00:10Raphaël Glucksmann, un élu pardon de 77 ans agressé, frappé au visage hier en Isère alors qu'il collait des affiches pour Olivier Véran avant-hier.
00:19C'est Prisca Thévenot la porte-parole du gouvernement qui était visée à Meudon, une candidate RN également en Savoie, il est temps que cette campagne se termine ?
00:27Il est temps de penser les plaies, il est temps de condamner déjà fermement ces violences insupportables mais nous on a des retours de terrain et partout c'est extrêmement agressif.

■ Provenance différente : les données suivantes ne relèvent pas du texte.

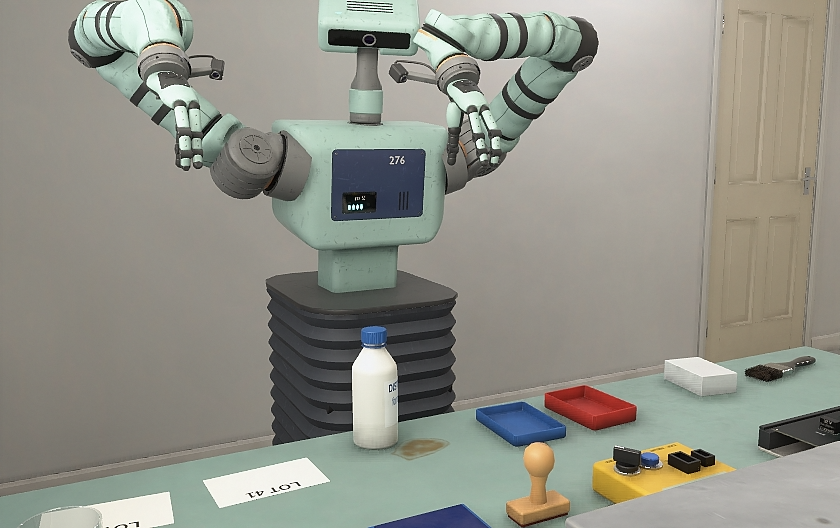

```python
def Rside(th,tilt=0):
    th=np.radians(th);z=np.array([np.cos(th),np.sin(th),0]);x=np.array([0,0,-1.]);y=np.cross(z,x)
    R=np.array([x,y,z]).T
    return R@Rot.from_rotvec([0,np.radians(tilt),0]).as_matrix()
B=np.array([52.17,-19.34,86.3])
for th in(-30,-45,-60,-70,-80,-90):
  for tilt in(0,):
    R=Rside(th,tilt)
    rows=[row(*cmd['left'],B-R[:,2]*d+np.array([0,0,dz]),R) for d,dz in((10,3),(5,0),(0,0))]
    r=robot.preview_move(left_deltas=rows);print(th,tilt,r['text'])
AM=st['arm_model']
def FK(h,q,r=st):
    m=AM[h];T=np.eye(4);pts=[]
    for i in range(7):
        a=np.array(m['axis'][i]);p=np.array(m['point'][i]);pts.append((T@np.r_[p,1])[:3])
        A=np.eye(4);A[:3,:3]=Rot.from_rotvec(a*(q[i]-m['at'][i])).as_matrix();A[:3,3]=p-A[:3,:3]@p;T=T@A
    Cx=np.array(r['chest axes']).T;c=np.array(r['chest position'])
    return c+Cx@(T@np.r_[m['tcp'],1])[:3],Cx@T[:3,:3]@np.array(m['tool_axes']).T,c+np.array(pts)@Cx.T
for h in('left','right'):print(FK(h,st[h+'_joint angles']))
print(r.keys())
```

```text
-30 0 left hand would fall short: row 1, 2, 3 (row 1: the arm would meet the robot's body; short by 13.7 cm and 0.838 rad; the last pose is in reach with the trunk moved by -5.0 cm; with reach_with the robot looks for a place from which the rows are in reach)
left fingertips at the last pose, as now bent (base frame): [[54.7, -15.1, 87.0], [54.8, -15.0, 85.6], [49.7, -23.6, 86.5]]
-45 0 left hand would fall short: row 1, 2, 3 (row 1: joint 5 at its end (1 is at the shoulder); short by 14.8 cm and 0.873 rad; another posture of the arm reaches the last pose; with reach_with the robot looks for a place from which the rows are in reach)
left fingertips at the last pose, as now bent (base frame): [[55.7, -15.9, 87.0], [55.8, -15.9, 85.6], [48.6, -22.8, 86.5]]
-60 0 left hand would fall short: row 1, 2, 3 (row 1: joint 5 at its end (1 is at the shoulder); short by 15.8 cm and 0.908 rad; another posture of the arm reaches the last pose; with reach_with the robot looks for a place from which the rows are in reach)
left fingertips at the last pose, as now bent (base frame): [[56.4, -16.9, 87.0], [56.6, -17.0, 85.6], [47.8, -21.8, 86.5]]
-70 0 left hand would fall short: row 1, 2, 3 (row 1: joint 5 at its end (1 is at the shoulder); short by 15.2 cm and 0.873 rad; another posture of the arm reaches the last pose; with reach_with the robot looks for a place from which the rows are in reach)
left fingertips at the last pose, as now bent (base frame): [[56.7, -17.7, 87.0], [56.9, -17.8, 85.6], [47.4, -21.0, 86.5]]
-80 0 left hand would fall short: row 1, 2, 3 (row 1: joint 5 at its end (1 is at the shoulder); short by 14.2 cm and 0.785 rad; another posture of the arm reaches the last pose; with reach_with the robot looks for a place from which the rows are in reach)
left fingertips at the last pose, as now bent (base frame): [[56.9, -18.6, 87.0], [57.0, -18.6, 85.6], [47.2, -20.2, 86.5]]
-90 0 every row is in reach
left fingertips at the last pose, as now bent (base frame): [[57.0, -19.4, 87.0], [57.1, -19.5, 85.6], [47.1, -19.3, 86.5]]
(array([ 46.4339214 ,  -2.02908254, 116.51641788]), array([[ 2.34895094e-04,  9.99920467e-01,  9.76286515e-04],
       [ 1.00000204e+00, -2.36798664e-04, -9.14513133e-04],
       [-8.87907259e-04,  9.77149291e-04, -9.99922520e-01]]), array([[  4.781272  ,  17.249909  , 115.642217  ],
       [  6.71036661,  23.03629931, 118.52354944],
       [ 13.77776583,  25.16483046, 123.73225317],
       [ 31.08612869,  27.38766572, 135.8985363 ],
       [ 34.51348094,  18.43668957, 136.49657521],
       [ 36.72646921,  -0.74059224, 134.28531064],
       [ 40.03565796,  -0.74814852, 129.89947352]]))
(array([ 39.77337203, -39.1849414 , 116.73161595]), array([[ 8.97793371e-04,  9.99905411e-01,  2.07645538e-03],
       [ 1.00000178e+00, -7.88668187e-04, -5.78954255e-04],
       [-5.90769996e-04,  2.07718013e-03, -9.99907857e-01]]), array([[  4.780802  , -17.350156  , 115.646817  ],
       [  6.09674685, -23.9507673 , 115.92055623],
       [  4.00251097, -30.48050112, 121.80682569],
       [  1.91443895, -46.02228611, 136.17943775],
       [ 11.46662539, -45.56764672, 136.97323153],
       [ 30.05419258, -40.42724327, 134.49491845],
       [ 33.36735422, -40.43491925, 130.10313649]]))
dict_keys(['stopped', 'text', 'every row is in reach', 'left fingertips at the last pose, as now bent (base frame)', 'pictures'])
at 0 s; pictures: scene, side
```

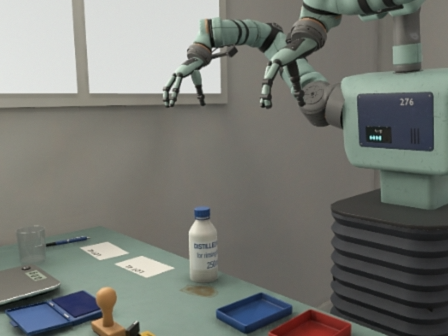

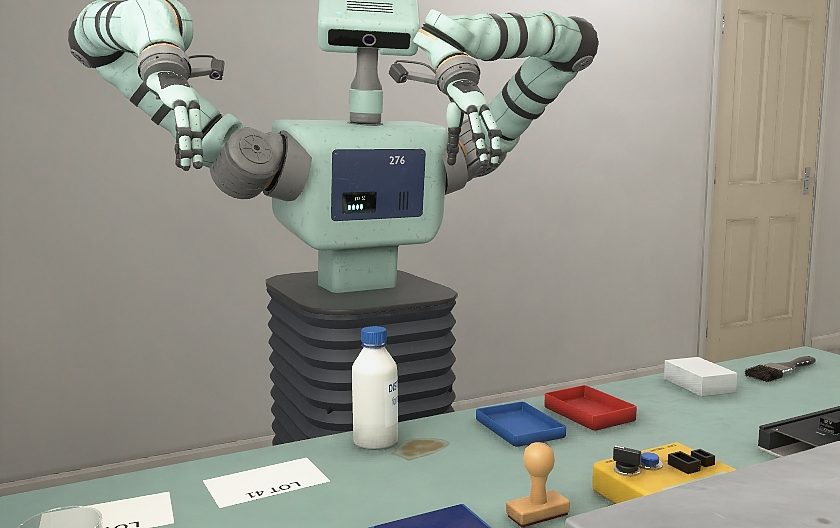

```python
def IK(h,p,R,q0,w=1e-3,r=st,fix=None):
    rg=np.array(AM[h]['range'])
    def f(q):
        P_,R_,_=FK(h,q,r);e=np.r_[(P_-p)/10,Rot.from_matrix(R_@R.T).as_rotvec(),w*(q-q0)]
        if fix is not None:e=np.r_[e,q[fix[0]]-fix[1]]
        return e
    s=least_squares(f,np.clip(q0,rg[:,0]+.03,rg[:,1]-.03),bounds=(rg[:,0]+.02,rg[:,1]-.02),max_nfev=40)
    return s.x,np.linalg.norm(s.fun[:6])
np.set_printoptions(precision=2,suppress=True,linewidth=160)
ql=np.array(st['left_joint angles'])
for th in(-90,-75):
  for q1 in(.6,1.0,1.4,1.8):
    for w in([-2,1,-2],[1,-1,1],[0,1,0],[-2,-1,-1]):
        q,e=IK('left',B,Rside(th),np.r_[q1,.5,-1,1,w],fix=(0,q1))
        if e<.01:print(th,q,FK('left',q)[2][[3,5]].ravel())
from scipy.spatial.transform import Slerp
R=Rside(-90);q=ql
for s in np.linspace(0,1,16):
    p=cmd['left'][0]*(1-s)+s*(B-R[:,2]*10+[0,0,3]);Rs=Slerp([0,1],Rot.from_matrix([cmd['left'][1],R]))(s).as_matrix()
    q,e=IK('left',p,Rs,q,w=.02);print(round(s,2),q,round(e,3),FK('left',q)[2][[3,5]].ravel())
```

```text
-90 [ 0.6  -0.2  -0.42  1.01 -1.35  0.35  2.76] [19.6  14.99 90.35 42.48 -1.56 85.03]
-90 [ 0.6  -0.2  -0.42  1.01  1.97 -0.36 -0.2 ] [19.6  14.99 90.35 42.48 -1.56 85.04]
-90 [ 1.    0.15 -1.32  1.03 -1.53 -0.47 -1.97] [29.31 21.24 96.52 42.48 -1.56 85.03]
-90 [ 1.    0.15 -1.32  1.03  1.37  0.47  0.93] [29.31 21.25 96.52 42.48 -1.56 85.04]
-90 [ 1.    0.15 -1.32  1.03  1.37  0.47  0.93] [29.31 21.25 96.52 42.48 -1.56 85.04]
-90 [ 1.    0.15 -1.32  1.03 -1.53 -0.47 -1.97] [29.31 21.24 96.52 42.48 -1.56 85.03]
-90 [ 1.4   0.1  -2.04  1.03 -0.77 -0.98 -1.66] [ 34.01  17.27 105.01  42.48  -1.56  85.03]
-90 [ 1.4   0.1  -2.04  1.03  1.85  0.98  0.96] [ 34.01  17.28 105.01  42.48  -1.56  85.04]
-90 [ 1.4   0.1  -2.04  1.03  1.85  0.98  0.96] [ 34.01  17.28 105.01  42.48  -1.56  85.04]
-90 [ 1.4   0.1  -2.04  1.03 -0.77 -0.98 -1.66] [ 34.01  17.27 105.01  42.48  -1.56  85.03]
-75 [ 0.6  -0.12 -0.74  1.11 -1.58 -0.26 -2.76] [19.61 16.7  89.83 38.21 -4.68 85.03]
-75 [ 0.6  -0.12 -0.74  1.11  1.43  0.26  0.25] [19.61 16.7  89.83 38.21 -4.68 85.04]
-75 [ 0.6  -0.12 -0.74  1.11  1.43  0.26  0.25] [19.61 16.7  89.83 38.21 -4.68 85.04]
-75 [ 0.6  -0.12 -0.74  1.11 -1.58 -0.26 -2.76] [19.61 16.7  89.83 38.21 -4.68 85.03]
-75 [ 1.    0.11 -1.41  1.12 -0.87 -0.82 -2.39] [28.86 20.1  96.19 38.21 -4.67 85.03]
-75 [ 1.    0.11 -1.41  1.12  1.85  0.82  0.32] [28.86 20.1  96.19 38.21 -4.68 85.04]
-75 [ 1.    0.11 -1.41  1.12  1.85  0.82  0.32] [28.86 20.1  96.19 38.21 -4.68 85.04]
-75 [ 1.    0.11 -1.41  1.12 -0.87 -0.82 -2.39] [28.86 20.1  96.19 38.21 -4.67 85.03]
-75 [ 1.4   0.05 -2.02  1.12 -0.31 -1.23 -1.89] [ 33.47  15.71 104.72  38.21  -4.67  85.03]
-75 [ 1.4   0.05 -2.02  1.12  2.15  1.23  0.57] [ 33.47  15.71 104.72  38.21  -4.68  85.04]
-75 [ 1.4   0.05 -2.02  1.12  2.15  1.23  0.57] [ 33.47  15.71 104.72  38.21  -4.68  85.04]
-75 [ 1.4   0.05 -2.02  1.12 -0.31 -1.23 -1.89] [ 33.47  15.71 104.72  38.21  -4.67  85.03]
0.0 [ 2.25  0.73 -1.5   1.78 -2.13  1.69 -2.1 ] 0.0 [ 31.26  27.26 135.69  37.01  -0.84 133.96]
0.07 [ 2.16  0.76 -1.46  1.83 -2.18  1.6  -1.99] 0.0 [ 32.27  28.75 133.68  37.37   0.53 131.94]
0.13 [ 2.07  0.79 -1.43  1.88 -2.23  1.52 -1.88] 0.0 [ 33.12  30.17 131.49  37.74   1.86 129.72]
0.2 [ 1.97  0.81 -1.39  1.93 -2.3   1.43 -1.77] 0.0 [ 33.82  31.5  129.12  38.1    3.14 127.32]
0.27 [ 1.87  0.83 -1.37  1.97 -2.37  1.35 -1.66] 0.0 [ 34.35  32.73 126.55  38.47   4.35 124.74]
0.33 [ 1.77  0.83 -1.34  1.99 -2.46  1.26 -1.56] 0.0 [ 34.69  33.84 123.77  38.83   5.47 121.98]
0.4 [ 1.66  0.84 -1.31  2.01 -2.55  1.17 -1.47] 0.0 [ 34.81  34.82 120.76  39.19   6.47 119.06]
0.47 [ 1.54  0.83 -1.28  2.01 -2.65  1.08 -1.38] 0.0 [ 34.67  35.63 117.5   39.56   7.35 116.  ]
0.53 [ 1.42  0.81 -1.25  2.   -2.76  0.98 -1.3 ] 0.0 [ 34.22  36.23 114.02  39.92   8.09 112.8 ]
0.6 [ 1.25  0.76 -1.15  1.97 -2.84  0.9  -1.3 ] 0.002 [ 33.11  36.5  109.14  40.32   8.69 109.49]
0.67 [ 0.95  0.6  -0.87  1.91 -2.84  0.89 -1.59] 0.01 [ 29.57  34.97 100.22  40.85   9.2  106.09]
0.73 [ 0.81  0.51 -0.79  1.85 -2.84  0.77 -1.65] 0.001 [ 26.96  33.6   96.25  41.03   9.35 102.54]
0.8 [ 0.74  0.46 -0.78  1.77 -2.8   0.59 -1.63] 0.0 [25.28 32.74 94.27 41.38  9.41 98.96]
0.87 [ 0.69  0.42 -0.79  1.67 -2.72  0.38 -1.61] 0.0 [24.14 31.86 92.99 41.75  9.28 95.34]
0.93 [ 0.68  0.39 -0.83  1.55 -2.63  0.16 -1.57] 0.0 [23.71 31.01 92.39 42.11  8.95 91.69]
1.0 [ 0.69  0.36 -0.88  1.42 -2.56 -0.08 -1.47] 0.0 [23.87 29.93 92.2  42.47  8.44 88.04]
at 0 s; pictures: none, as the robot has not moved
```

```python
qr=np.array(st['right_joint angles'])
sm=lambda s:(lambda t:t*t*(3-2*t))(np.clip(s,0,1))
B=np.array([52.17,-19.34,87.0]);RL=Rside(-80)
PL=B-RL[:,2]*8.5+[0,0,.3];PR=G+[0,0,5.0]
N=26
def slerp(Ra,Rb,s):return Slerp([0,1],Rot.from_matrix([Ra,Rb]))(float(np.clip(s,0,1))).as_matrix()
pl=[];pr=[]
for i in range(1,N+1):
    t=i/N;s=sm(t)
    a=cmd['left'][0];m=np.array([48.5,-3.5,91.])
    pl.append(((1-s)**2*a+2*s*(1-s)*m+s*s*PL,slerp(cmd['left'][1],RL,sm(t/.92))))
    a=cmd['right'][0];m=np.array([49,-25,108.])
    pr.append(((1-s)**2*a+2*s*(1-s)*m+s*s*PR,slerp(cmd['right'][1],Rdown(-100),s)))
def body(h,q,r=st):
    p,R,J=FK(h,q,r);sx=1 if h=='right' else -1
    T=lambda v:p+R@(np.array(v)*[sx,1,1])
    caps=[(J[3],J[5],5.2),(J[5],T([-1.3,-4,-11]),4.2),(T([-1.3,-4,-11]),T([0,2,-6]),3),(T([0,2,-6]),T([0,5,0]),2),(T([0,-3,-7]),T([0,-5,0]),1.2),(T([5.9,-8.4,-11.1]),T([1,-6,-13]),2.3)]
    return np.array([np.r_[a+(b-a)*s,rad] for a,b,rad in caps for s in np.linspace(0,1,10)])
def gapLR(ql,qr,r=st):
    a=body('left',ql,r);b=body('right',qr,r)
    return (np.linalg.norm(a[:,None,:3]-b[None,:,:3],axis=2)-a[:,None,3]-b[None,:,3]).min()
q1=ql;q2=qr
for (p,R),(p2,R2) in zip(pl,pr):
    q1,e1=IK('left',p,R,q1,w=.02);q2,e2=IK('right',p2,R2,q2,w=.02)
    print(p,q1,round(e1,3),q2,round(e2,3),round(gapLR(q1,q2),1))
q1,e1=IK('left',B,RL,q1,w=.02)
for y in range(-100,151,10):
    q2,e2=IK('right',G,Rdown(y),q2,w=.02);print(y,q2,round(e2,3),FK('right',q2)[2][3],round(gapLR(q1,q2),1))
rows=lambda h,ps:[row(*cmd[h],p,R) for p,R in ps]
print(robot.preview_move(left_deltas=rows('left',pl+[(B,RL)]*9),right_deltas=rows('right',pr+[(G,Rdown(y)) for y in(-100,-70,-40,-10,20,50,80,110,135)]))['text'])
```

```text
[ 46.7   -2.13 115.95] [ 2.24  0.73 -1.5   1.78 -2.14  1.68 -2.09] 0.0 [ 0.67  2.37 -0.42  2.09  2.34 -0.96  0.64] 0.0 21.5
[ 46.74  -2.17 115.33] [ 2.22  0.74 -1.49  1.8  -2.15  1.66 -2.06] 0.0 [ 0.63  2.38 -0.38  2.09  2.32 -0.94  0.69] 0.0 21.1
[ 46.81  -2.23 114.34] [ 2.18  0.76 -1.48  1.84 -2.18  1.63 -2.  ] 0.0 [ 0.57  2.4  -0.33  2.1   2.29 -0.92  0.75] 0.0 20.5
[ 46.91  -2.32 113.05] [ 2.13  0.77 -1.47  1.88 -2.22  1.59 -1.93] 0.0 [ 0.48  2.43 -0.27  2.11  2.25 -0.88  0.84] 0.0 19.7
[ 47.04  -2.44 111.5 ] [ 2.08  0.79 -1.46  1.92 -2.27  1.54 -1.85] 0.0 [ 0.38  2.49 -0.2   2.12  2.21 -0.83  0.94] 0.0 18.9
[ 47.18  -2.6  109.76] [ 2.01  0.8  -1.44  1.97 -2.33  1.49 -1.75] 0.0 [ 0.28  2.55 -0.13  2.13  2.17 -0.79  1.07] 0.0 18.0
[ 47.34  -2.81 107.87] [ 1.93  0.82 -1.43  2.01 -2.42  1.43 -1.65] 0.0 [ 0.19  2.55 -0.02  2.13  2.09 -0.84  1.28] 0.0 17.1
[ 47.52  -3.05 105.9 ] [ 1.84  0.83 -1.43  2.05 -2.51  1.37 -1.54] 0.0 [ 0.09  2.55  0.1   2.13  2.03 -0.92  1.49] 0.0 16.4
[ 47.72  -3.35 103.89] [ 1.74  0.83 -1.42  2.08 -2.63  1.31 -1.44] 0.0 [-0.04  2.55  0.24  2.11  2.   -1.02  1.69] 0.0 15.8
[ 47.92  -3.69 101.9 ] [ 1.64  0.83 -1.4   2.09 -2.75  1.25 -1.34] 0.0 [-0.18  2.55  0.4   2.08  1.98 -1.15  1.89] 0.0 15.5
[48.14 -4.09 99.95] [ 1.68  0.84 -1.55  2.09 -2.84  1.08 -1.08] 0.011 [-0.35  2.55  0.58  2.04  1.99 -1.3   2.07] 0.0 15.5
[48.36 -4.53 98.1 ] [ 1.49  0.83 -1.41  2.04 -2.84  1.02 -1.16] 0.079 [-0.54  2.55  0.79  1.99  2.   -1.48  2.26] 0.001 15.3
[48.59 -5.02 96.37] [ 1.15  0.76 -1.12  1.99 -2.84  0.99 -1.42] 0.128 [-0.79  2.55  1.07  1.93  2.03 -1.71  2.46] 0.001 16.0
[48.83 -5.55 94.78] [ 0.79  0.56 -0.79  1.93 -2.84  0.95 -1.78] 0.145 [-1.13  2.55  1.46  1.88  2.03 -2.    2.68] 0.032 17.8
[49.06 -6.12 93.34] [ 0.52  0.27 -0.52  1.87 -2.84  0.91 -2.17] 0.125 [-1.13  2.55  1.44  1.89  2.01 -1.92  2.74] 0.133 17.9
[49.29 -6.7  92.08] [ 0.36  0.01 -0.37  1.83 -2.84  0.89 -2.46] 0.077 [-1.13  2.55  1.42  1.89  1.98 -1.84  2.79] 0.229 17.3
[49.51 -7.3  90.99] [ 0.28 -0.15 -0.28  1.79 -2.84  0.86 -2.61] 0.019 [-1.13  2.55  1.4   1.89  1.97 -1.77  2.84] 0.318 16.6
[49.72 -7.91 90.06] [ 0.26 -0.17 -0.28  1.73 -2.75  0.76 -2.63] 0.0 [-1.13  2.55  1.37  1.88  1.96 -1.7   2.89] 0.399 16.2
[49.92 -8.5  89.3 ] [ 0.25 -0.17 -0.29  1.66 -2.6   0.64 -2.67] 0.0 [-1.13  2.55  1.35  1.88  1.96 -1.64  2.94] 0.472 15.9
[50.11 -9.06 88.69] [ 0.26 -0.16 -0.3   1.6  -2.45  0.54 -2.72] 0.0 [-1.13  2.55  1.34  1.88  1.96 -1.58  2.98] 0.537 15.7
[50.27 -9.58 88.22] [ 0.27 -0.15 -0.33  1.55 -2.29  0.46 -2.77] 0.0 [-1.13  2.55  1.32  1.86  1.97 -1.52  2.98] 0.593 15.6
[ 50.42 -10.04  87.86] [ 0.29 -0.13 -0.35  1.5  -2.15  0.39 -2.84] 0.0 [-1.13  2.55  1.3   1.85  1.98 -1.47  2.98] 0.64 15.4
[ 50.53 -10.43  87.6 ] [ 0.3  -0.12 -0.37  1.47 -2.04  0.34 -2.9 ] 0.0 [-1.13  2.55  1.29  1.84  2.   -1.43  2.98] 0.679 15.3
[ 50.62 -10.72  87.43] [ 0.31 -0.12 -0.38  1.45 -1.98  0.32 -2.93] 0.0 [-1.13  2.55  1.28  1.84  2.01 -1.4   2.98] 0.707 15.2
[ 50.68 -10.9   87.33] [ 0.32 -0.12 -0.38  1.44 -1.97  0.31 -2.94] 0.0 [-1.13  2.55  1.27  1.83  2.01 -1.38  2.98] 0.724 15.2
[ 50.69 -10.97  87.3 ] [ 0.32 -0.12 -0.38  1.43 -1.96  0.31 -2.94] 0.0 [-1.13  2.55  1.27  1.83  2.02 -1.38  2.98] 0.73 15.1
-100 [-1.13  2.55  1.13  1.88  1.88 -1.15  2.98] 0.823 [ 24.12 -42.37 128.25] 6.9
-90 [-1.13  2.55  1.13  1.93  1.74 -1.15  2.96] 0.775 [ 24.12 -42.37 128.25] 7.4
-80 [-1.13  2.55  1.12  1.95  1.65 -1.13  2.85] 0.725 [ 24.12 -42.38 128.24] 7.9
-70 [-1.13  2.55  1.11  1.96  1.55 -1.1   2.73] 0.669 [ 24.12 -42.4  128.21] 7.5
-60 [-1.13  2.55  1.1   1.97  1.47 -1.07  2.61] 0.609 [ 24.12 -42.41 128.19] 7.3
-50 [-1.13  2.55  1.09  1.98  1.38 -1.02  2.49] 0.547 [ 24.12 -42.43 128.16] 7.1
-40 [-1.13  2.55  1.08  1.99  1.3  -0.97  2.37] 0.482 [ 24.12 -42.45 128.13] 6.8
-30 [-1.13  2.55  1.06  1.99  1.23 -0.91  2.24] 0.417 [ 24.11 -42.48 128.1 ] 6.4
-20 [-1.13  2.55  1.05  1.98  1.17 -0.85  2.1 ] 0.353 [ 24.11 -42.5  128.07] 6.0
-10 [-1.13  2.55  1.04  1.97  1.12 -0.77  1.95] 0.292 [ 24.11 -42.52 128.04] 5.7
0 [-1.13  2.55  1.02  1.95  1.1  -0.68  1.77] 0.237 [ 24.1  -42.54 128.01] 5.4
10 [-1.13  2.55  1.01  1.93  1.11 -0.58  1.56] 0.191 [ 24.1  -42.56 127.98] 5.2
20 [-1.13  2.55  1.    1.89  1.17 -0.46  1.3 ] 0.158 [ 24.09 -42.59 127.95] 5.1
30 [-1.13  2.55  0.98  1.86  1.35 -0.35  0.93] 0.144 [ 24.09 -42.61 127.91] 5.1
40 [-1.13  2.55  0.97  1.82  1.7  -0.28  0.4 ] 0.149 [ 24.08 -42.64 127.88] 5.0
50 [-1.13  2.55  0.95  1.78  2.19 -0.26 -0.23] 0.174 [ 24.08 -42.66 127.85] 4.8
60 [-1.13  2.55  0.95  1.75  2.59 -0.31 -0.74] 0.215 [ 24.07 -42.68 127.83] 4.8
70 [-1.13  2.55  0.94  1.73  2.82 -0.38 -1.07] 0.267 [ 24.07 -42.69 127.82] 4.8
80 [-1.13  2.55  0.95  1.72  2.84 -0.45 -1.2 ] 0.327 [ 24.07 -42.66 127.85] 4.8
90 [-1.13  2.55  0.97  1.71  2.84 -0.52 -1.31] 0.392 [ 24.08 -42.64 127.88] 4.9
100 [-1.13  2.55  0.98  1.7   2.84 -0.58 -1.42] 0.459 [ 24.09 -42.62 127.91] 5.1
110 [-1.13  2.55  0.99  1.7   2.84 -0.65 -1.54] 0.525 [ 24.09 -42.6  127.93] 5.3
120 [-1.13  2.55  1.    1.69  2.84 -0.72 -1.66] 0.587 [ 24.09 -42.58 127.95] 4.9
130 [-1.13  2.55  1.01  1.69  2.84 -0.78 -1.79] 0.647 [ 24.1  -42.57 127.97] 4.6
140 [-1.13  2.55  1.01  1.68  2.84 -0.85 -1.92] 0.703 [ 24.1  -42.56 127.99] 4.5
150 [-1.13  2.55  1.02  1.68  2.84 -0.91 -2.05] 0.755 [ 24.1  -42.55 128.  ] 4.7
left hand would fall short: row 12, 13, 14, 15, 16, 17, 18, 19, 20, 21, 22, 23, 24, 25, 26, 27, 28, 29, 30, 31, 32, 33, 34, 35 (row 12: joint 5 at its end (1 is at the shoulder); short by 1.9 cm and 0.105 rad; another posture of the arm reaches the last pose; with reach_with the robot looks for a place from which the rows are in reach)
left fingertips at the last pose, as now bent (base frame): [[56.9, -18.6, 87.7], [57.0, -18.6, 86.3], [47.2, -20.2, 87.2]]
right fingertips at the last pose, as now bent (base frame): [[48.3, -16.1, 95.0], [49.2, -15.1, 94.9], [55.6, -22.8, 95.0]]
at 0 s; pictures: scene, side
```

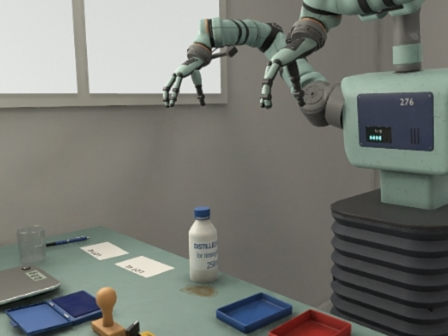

00:36Il y a des collères d'affiches qui se font agresser, il y a une violence dans la société, une tension, une nervosité, il est temps qu'on arrive à réconcilier ce pays.
00:45Il est temps qu'on sorte de ce climat d'agressivité, de haine et vraiment on est à un moment de bascule, vous savez la démocratie c'est quelque chose d'extrêmement fragile.
00:54On est né dedans, on a pensé que c'était acquis, que c'était un phénomène naturel, ça n'a rien de naturel et les démocraties peuvent s'effondrer dans ce phénomène de brutalisation du débat public,
01:04d'exacerbation des tensions, de violences et il va falloir qu'on remette de la raison et du calme, du calme dans ce pays.
01:11Gérald Darmanin a annoncé hier qu'il y aurait 30 000 policiers et gendarmes mobilisés dimanche soir dont 5 000 rien qu'à Paris, est-ce que vous redoutez des débordements ?
01:18Je pense notamment à cette manifestation qui a priori va être interdite par le préfet de police à Paris, manifestation antifasciste dimanche devant l'Assemblée Nationale.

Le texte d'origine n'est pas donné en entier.